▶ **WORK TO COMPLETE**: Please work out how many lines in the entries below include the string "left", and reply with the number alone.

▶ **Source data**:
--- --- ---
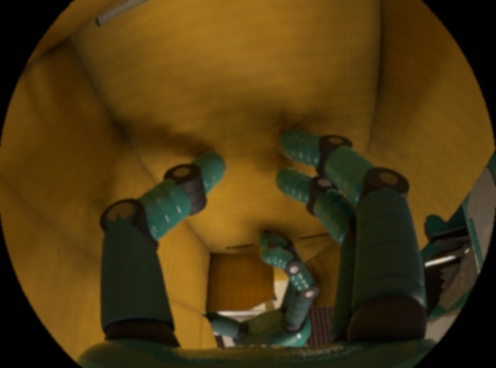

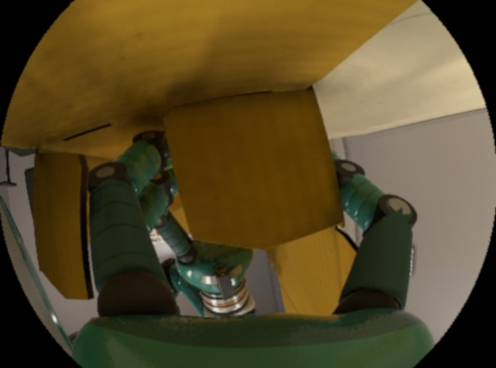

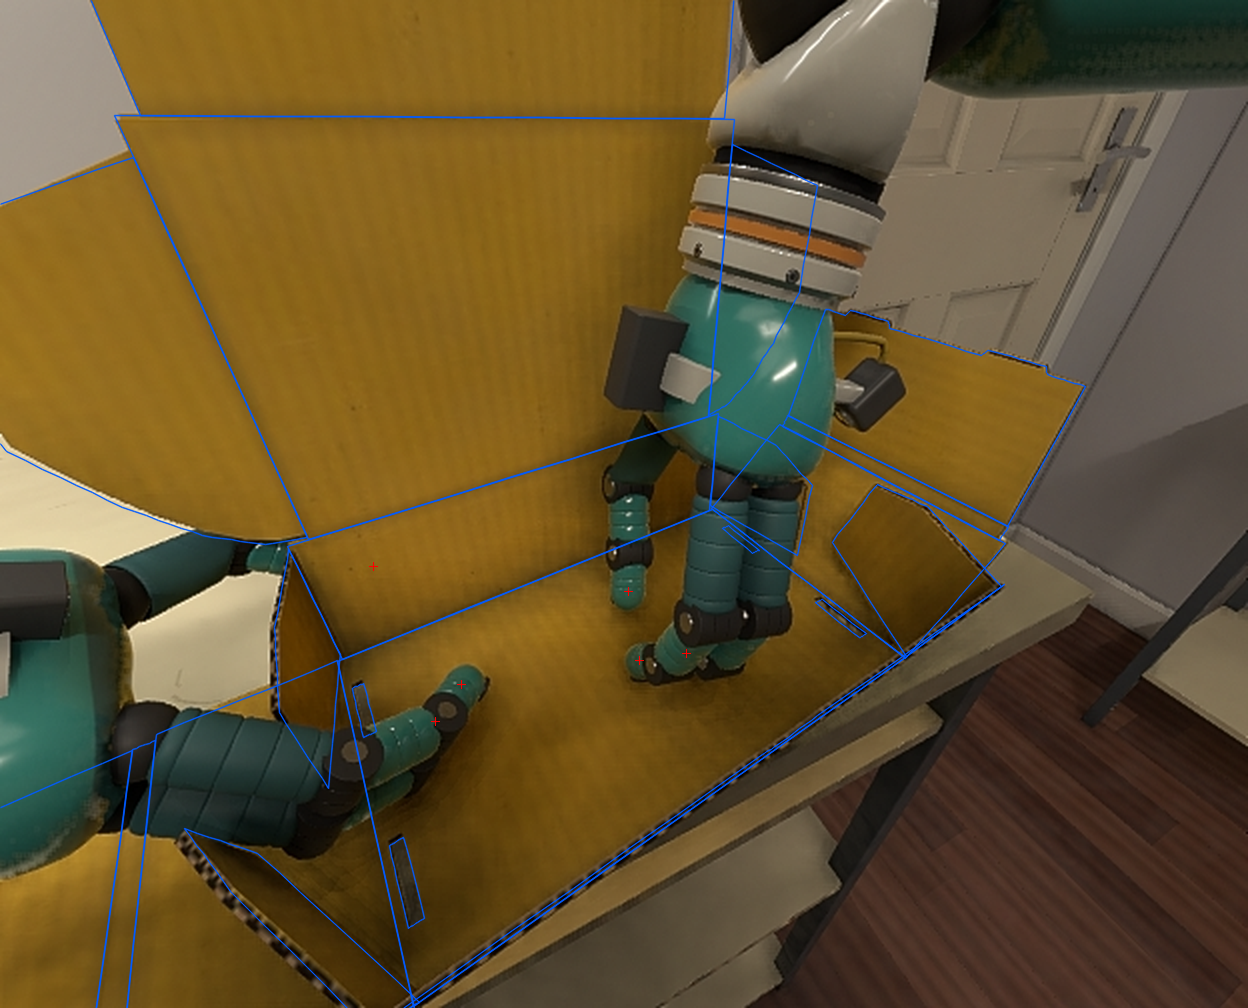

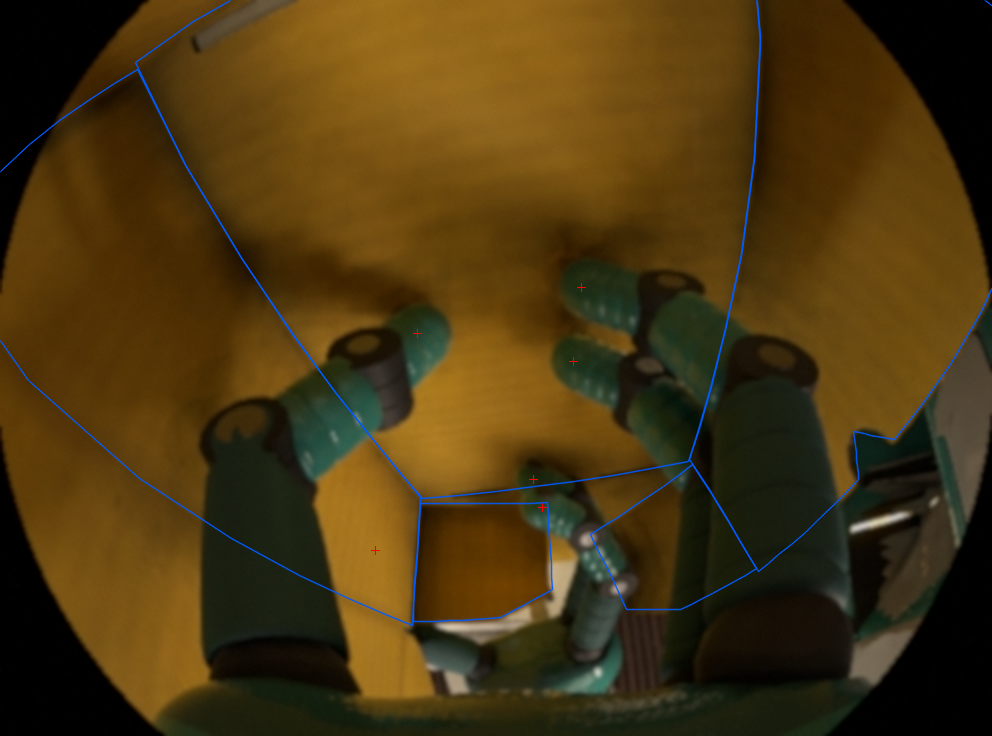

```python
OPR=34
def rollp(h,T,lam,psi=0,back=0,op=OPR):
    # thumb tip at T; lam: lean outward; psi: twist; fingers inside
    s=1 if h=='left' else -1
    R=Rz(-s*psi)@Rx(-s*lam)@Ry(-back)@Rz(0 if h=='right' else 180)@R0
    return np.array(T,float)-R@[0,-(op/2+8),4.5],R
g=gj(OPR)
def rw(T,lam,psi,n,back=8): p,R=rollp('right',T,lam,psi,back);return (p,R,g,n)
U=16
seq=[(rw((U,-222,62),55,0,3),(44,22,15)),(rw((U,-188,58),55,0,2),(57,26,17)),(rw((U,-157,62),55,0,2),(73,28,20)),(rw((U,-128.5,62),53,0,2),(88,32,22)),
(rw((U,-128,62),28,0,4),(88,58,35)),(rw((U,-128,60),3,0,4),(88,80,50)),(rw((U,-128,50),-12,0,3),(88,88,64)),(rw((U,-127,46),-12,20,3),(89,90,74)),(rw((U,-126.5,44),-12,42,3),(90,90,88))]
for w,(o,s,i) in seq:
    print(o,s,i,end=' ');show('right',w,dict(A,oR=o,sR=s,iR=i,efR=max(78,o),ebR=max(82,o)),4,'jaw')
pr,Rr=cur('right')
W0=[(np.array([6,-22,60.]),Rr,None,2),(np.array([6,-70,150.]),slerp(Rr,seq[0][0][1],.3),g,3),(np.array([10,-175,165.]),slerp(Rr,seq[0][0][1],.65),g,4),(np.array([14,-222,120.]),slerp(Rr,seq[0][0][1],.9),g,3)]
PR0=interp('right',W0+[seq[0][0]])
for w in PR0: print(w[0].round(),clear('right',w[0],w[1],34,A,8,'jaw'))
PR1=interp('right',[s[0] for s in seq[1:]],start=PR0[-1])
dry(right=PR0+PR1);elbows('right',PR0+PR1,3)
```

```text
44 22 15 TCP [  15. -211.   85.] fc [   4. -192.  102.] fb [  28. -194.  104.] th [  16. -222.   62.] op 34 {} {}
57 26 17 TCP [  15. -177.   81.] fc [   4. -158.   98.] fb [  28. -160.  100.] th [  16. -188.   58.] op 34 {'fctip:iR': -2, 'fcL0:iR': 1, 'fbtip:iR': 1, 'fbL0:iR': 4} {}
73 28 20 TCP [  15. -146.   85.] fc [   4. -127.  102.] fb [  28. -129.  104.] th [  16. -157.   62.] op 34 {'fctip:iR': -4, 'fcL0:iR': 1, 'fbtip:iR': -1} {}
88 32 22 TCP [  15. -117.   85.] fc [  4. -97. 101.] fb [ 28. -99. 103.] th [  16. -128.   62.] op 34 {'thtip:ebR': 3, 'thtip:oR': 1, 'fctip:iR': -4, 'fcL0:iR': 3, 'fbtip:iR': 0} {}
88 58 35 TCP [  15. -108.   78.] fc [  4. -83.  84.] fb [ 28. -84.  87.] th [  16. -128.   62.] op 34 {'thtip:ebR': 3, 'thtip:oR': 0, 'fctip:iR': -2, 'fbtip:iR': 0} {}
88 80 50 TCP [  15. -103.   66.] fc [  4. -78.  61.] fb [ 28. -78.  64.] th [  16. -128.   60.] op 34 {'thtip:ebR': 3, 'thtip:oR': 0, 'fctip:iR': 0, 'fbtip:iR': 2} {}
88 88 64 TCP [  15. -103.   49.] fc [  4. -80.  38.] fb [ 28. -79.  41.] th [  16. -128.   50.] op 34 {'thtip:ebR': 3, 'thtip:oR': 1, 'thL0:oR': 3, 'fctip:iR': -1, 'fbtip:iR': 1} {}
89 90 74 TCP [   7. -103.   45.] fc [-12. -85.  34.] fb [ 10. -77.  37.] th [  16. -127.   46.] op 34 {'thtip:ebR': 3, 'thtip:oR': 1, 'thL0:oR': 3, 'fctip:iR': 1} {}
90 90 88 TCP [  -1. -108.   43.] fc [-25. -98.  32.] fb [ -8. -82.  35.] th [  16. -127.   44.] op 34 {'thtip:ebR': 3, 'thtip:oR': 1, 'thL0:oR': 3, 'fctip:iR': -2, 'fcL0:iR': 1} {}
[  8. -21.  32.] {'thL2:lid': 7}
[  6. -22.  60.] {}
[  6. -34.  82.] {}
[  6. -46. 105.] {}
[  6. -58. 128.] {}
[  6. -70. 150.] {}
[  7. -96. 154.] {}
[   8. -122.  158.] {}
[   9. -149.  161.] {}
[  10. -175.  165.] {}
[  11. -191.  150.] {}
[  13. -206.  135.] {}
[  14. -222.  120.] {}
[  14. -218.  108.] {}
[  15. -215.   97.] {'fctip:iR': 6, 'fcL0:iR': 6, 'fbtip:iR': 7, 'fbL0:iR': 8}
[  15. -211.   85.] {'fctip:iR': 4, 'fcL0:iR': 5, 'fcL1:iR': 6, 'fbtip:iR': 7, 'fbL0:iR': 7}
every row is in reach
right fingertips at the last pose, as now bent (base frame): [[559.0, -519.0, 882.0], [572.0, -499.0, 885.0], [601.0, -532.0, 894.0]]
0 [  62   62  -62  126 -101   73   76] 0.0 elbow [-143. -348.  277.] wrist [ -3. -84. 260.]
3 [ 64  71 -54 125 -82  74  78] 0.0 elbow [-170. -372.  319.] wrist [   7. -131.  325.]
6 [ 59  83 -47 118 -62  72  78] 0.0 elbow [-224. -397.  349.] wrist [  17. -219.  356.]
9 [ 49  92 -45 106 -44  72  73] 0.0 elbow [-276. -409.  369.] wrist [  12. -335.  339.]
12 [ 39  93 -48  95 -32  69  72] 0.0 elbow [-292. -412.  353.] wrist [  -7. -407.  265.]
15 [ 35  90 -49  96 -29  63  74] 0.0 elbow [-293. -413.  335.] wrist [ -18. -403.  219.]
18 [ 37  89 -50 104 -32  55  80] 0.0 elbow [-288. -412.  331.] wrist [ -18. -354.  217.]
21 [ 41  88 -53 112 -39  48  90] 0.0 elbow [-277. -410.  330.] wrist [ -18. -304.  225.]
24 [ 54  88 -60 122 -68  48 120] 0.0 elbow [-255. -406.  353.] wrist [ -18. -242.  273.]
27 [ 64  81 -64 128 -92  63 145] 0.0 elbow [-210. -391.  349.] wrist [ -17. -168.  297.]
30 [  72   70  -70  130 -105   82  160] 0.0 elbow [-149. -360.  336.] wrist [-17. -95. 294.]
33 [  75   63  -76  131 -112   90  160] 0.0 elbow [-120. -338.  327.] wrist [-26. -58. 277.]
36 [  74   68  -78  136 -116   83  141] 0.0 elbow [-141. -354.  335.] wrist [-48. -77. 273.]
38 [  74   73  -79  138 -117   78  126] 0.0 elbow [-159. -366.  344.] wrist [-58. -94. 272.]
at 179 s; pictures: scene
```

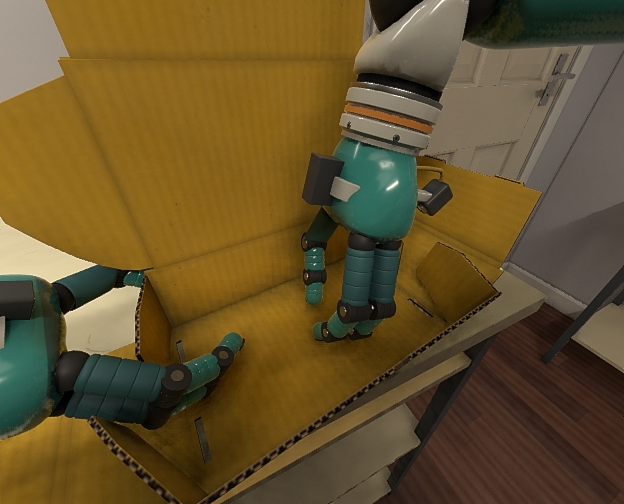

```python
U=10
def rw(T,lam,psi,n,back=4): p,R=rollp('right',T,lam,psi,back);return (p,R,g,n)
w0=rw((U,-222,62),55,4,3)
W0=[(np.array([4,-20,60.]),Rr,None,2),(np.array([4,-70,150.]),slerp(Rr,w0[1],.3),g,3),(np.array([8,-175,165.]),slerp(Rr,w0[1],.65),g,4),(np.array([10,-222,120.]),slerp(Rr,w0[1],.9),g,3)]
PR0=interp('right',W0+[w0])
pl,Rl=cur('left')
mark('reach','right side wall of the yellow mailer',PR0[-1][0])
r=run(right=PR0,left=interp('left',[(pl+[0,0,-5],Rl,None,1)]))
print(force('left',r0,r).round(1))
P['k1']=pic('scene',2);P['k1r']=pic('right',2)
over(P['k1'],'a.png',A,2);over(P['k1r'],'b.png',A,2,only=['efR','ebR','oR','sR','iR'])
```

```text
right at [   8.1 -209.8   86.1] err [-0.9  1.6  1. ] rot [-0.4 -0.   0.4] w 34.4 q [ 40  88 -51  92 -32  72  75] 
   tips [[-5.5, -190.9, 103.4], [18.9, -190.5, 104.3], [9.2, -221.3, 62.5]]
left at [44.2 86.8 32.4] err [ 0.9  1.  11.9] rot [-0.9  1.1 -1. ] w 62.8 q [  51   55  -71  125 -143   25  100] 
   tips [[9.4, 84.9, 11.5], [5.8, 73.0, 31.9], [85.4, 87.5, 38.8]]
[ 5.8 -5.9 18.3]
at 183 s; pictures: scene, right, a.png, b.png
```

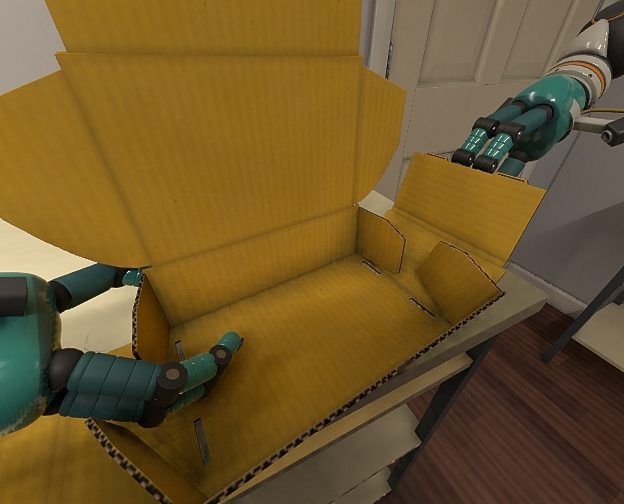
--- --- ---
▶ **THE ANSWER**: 5